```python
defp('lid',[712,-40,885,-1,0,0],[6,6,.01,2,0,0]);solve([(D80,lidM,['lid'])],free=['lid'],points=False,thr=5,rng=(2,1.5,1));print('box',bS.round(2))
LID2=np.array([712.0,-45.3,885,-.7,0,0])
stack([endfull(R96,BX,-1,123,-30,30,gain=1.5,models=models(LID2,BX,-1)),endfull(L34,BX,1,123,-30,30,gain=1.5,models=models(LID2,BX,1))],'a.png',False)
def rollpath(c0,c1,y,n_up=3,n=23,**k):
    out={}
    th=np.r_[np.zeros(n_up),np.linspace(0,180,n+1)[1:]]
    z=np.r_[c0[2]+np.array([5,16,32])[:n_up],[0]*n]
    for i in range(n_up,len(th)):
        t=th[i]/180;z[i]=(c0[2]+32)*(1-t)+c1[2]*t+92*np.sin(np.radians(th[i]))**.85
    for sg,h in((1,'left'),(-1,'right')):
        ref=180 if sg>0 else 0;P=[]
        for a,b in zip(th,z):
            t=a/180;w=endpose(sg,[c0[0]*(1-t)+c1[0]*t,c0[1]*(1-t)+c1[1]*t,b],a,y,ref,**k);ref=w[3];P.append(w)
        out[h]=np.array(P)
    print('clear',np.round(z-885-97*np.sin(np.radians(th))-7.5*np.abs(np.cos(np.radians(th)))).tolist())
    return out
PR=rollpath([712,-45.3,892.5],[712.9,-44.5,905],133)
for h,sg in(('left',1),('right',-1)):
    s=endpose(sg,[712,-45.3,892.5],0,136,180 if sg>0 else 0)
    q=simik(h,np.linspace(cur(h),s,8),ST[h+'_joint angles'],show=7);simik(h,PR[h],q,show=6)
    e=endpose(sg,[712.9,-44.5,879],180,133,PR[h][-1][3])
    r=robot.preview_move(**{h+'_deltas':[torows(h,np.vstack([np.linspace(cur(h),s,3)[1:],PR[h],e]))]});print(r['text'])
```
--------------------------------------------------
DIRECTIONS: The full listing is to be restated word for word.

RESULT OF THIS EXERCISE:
```python
defp('lid',[712,-40,885,-1,0,0],[6,6,.01,2,0,0]);solve([(D80,lidM,['lid'])],free=['lid'],points=False,thr=5,rng=(2,1.5,1));print('box',bS.round(2))
LID2=np.array([712.0,-45.3,885,-.7,0,0])
stack([endfull(R96,BX,-1,123,-30,30,gain=1.5,models=models(LID2,BX,-1)),endfull(L34,BX,1,123,-30,30,gain=1.5,models=models(LID2,BX,1))],'a.png',False)
def rollpath(c0,c1,y,n_up=3,n=23,**k):
    out={}
    th=np.r_[np.zeros(n_up),np.linspace(0,180,n+1)[1:]]
    z=np.r_[c0[2]+np.array([5,16,32])[:n_up],[0]*n]
    for i in range(n_up,len(th)):
        t=th[i]/180;z[i]=(c0[2]+32)*(1-t)+c1[2]*t+92*np.sin(np.radians(th[i]))**.85
    for sg,h in((1,'left'),(-1,'right')):
        ref=180 if sg>0 else 0;P=[]
        for a,b in zip(th,z):
            t=a/180;w=endpose(sg,[c0[0]*(1-t)+c1[0]*t,c0[1]*(1-t)+c1[1]*t,b],a,y,ref,**k);ref=w[3];P.append(w)
        out[h]=np.array(P)
    print('clear',np.round(z-885-97*np.sin(np.radians(th))-7.5*np.abs(np.cos(np.radians(th)))).tolist())
    return out
PR=rollpath([712,-45.3,892.5],[712.9,-44.5,905],133)
for h,sg in(('left',1),('right',-1)):
    s=endpose(sg,[712,-45.3,892.5],0,136,180 if sg>0 else 0)
    q=simik(h,np.linspace(cur(h),s,8),ST[h+'_joint angles'],show=7);simik(h,PR[h],q,show=6)
    e=endpose(sg,[712.9,-44.5,879],180,133,PR[h][-1][3])
    r=robot.preview_move(**{h+'_deltas':[torows(h,np.vstack([np.linspace(cur(h),s,3)[1:],PR[h],e]))]});print(r['text'])
```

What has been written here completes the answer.